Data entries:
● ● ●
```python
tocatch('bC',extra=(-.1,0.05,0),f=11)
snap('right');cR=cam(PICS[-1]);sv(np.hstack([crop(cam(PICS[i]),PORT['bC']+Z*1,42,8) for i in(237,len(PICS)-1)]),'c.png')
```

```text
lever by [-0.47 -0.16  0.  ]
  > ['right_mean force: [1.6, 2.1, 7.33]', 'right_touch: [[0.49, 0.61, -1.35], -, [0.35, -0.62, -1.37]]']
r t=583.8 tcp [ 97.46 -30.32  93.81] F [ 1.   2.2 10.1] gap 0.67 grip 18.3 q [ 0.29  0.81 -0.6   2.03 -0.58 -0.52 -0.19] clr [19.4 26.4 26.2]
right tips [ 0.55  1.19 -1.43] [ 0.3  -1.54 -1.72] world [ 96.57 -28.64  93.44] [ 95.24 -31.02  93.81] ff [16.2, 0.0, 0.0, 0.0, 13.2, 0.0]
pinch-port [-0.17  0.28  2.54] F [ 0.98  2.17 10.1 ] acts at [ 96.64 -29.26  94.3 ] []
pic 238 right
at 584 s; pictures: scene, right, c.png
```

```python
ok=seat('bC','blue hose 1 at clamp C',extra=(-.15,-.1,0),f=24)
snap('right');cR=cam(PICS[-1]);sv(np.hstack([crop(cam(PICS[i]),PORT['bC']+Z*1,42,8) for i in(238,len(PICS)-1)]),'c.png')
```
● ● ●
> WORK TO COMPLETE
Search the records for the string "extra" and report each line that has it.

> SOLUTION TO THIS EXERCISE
tocatch('bC',extra=(-.1,0.05,0),f=11)
ok=seat('bC','blue hose 1 at clamp C',extra=(-.15,-.1,0),f=24)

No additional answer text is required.